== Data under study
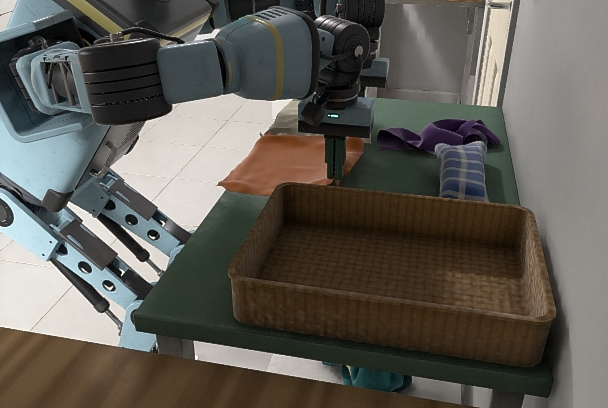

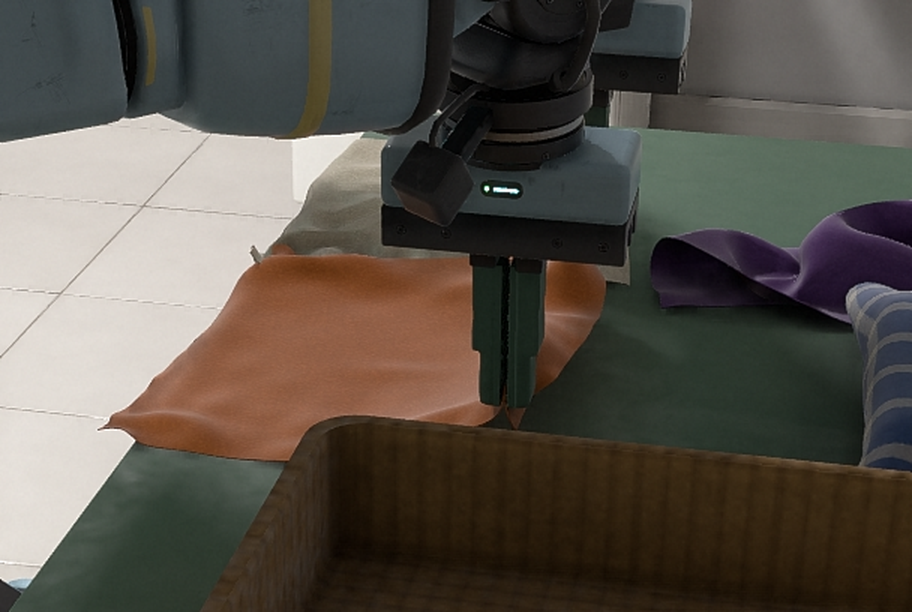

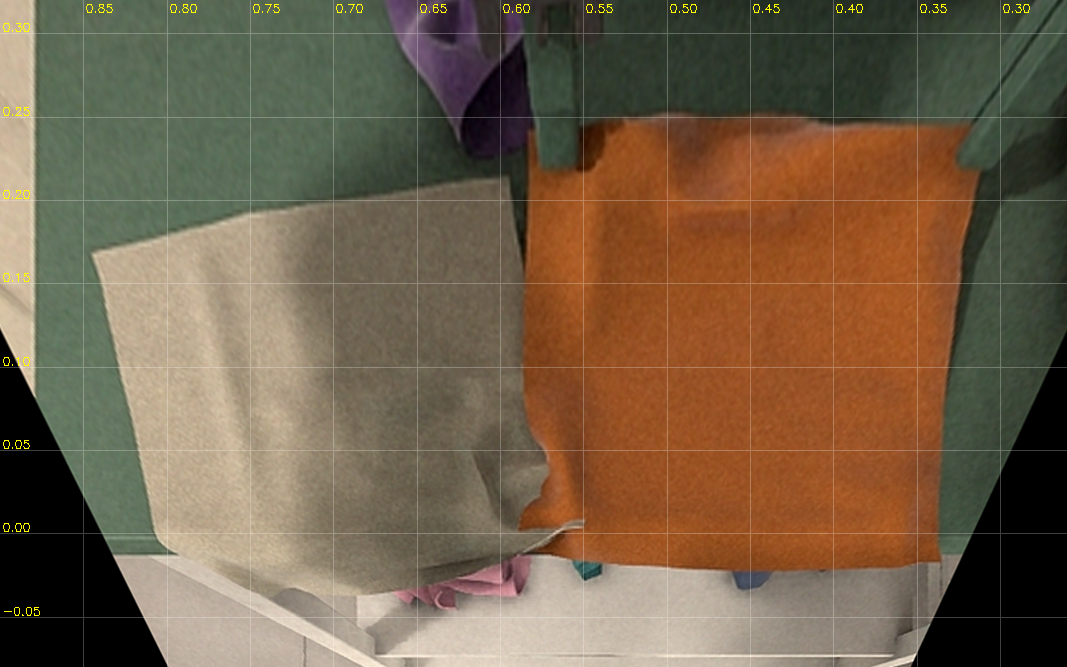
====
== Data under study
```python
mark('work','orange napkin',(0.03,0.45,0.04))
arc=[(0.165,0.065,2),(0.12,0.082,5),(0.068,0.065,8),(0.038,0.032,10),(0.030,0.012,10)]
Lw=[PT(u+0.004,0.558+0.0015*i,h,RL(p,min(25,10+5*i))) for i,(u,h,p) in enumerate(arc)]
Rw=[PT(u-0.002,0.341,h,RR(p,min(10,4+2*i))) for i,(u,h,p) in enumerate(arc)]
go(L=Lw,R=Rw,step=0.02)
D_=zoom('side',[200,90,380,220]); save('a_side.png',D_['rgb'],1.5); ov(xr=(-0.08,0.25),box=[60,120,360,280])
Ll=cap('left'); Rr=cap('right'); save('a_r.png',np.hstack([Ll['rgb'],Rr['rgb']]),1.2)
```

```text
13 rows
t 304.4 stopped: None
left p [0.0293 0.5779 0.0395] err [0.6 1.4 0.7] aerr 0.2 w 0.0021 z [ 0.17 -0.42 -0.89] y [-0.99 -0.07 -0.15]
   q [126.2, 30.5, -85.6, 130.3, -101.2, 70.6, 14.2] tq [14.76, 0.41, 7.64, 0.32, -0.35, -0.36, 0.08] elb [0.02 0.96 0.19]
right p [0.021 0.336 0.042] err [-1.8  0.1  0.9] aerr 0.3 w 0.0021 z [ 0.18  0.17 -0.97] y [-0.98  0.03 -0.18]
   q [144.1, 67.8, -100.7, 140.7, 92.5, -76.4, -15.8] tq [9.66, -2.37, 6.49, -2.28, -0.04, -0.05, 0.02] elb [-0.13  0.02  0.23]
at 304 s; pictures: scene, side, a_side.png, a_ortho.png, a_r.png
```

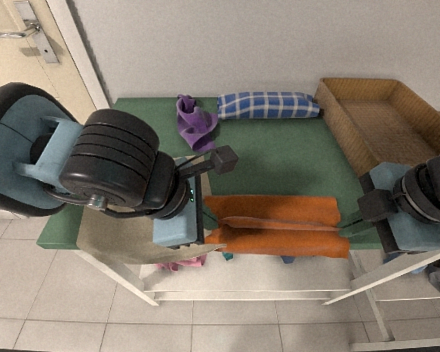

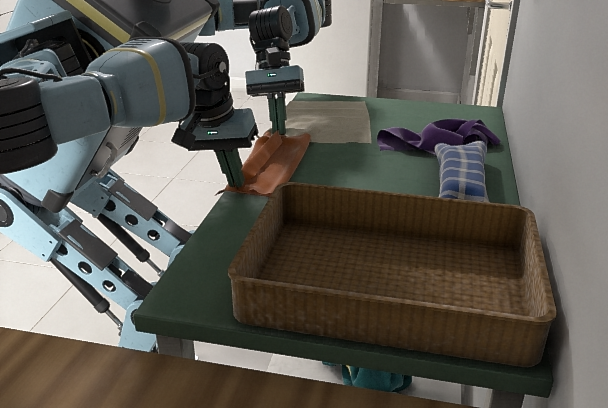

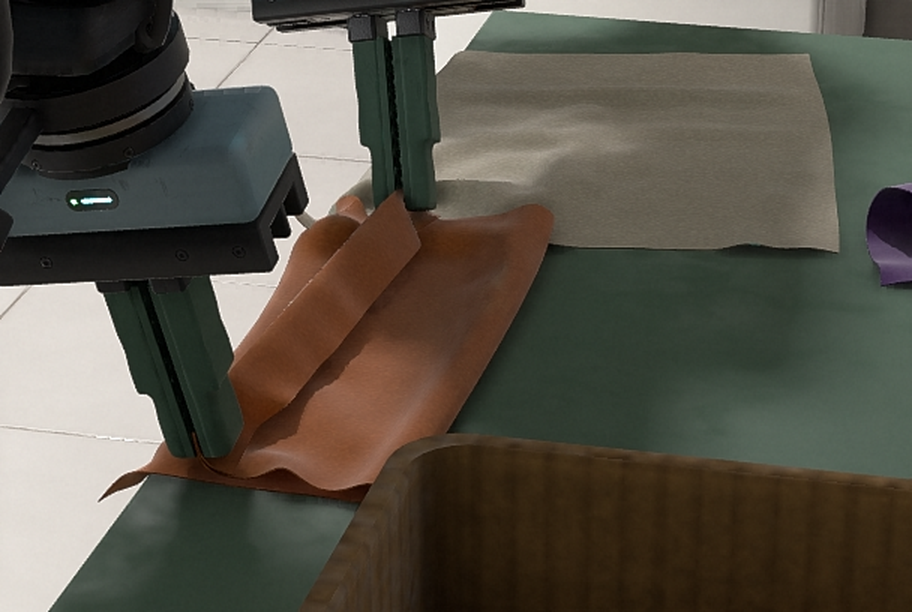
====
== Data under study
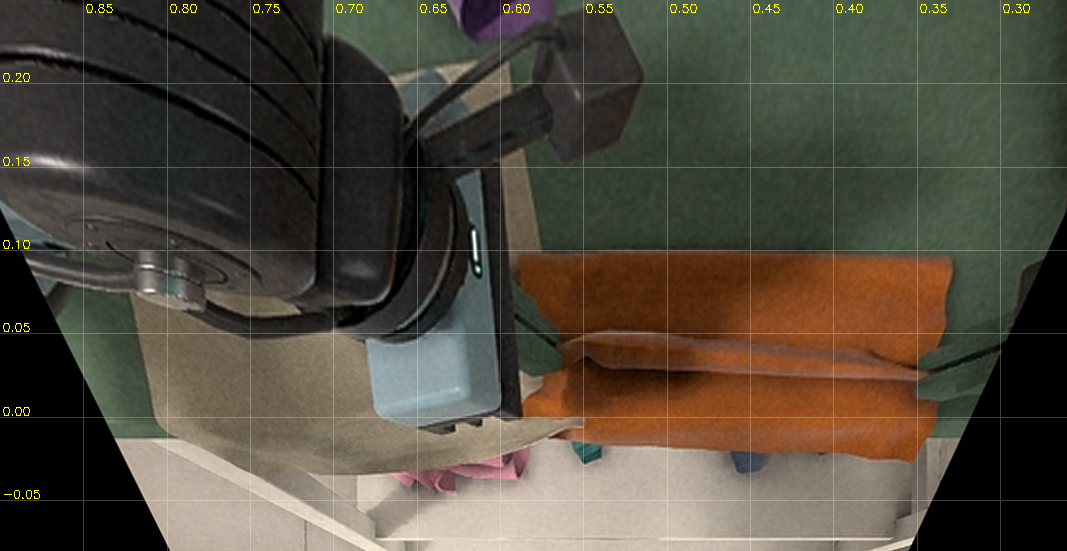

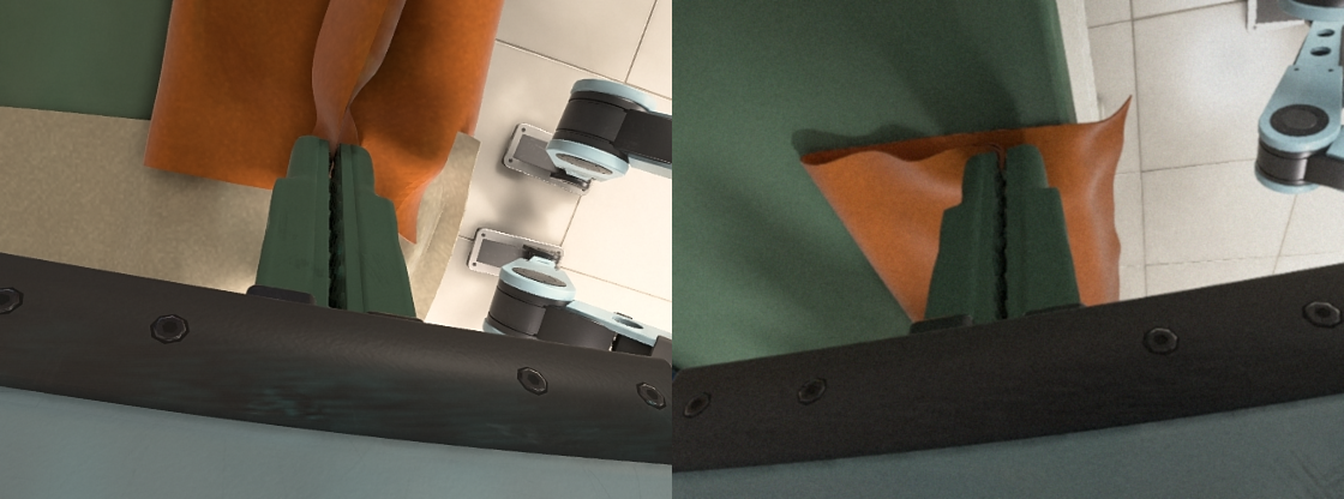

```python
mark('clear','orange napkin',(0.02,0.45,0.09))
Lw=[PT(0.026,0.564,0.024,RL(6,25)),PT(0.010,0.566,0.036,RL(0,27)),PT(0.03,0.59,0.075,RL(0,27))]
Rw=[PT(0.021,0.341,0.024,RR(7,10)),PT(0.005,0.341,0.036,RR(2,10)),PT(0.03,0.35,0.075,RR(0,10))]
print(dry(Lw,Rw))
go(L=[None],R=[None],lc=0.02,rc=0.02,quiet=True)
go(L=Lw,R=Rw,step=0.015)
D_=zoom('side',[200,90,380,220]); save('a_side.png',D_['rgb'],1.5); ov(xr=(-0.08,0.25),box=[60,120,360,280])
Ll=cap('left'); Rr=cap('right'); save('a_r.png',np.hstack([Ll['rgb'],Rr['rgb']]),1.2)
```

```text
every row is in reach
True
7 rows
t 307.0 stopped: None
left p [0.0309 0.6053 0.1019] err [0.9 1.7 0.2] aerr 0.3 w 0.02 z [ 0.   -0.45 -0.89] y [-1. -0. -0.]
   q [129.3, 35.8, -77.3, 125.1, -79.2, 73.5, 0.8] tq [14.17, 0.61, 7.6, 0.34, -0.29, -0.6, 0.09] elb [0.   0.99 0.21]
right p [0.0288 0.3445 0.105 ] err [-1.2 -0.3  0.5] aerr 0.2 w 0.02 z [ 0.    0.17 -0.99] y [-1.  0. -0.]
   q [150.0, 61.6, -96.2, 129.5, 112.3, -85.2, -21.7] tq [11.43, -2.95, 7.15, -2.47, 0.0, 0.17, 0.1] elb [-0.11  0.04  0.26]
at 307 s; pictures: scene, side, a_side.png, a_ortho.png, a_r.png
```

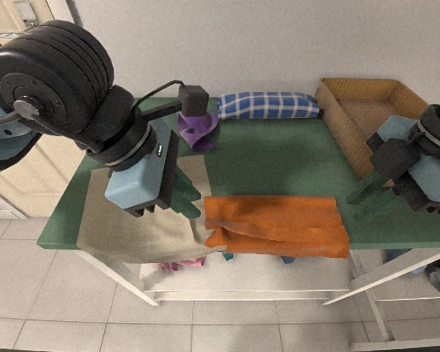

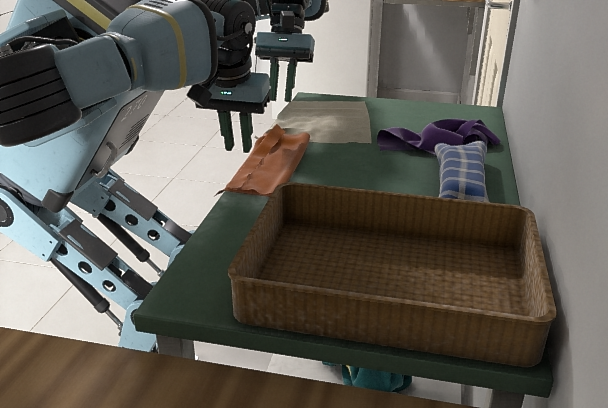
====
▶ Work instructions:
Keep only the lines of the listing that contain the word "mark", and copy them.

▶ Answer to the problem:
mark('work','orange napkin',(0.03,0.45,0.04))
mark('clear','orange napkin',(0.02,0.45,0.09))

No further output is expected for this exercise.